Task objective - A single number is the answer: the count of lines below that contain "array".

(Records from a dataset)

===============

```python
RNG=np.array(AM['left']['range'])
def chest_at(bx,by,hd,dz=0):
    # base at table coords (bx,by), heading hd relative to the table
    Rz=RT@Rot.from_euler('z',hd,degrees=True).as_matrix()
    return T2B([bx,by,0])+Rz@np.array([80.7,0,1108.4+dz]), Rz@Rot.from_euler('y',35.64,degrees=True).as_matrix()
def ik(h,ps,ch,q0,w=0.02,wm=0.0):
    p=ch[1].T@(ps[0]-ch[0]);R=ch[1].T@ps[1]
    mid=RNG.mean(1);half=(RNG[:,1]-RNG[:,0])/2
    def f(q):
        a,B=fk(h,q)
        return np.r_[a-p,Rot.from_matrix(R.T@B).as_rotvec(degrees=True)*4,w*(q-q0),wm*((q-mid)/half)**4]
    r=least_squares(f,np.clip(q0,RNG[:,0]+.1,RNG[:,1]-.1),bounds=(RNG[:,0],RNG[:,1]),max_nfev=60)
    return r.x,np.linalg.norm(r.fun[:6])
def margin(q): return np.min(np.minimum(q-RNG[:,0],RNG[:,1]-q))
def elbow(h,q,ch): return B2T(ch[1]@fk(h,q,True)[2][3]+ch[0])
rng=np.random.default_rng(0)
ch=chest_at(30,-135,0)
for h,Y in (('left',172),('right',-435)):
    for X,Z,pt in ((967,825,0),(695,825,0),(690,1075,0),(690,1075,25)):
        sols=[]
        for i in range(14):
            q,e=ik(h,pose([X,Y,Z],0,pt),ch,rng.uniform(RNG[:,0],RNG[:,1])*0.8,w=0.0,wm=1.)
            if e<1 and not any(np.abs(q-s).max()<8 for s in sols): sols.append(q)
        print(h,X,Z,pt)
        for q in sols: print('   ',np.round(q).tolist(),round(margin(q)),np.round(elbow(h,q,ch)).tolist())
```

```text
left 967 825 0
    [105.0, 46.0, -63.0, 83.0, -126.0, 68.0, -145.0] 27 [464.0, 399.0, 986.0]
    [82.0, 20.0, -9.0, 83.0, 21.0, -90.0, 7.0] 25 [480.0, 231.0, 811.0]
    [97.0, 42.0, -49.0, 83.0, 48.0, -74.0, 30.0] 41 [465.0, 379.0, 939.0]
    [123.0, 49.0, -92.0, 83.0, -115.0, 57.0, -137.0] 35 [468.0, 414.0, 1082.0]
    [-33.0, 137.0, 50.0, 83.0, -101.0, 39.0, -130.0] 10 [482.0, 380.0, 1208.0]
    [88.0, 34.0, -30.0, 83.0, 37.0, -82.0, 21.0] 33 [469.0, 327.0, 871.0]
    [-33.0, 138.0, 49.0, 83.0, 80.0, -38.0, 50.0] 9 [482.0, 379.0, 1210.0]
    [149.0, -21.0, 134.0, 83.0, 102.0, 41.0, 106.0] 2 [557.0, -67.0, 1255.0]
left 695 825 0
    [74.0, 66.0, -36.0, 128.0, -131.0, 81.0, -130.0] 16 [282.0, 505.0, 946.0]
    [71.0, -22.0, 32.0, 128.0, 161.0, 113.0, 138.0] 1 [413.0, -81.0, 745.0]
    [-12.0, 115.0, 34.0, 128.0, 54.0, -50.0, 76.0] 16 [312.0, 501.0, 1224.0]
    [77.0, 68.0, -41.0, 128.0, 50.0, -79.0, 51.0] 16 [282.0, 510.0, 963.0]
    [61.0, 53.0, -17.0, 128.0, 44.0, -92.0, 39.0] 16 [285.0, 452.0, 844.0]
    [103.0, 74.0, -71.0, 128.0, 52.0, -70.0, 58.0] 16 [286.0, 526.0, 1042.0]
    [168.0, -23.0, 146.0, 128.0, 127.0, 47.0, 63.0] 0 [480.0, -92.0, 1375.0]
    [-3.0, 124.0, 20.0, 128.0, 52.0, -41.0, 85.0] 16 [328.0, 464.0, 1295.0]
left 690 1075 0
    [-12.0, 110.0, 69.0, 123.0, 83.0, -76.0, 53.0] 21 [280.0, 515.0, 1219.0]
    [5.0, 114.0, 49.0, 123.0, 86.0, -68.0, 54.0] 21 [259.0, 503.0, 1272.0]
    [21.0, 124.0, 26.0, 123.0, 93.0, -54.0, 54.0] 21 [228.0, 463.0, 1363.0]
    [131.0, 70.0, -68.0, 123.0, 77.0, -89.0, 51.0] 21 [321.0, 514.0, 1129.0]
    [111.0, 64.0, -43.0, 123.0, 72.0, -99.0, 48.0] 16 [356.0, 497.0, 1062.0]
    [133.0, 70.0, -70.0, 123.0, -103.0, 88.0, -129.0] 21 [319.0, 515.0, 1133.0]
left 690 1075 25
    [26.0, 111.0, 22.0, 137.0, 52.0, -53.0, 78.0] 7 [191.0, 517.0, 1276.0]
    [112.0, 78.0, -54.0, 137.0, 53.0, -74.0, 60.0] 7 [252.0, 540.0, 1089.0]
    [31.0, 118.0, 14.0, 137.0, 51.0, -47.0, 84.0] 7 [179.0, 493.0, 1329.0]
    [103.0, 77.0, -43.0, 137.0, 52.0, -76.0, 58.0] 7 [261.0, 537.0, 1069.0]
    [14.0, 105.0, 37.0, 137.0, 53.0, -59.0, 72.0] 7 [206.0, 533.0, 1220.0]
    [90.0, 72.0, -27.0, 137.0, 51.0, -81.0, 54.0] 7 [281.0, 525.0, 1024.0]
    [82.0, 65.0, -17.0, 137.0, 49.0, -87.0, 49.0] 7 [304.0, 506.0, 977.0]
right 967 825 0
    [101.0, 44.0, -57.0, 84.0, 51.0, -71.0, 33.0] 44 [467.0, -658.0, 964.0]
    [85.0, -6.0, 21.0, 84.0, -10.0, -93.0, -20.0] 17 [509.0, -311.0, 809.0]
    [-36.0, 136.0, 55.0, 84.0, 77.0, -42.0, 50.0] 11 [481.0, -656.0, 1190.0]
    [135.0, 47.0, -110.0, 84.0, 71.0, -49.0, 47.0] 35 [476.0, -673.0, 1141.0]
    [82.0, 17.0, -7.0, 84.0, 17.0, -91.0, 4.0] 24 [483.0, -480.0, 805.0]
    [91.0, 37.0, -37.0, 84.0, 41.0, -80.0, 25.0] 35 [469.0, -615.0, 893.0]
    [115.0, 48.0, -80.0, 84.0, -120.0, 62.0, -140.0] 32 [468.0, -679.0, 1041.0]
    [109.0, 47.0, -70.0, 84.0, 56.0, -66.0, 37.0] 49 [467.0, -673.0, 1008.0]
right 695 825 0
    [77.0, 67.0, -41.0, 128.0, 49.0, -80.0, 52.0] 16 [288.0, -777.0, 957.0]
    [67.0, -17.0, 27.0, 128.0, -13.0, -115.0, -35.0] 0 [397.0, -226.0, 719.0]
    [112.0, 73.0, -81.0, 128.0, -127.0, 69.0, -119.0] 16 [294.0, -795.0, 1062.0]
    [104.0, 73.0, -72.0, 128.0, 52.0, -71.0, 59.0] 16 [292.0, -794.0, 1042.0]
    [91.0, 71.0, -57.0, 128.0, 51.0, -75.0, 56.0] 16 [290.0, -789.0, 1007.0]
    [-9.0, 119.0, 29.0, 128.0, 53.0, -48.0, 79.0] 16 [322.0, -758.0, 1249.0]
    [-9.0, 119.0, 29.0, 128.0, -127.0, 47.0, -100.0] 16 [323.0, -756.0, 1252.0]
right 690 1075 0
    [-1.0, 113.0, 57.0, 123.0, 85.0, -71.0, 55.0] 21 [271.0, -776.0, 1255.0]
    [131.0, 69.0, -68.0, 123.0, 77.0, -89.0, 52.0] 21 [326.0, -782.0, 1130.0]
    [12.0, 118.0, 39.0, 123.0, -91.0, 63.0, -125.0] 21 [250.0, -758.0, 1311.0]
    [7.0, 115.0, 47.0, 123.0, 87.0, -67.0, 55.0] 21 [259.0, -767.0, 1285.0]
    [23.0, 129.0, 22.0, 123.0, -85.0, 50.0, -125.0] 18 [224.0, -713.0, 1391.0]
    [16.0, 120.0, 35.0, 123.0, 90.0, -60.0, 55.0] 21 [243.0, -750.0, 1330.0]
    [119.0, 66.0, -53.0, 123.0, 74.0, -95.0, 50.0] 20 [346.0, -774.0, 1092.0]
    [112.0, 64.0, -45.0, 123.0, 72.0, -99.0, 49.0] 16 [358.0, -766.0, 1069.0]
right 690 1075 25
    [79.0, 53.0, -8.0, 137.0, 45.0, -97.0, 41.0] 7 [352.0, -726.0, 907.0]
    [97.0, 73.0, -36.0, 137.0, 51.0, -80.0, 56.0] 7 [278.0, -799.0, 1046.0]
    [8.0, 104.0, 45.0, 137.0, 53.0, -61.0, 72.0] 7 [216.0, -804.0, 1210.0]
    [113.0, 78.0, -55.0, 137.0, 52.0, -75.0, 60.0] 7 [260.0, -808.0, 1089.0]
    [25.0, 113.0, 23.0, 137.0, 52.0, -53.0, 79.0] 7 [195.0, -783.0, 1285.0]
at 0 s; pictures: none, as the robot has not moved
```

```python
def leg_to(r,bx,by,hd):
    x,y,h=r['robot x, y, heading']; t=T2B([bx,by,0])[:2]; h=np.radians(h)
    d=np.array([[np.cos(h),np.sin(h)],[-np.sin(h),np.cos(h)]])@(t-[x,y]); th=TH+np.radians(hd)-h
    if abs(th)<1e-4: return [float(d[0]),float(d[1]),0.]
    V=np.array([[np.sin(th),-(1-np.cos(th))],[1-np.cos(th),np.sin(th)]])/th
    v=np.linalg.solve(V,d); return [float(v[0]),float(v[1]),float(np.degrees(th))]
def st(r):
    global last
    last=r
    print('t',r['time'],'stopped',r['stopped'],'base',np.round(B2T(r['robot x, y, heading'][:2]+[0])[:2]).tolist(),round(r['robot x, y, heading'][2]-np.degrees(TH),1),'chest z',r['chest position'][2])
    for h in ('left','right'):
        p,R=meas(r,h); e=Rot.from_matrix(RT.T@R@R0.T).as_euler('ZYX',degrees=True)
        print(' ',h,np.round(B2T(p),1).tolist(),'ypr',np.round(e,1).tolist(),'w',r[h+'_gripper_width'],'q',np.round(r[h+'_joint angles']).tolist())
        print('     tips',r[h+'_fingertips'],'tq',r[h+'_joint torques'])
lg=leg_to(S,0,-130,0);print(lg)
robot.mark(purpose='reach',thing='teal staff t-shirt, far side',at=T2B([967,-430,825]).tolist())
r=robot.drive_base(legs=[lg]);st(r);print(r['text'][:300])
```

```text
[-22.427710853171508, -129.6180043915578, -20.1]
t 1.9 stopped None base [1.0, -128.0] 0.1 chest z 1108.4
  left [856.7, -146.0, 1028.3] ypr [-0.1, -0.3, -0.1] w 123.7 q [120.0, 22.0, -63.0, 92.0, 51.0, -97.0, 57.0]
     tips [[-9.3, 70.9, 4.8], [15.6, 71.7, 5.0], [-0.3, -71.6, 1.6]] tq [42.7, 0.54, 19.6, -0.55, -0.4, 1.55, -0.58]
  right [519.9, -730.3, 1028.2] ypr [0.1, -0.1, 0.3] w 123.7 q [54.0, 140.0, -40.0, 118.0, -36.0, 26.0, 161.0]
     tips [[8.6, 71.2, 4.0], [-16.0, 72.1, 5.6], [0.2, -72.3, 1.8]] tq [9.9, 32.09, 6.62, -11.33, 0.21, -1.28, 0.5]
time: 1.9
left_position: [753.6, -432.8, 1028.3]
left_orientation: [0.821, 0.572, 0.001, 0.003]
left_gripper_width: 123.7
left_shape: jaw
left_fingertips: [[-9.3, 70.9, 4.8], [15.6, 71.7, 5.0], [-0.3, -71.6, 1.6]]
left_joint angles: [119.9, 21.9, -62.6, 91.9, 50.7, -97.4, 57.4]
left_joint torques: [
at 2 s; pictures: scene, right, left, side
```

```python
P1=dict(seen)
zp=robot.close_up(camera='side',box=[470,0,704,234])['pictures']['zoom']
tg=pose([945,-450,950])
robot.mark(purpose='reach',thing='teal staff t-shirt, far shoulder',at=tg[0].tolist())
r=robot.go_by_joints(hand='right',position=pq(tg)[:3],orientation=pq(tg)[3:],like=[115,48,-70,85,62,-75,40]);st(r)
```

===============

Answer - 4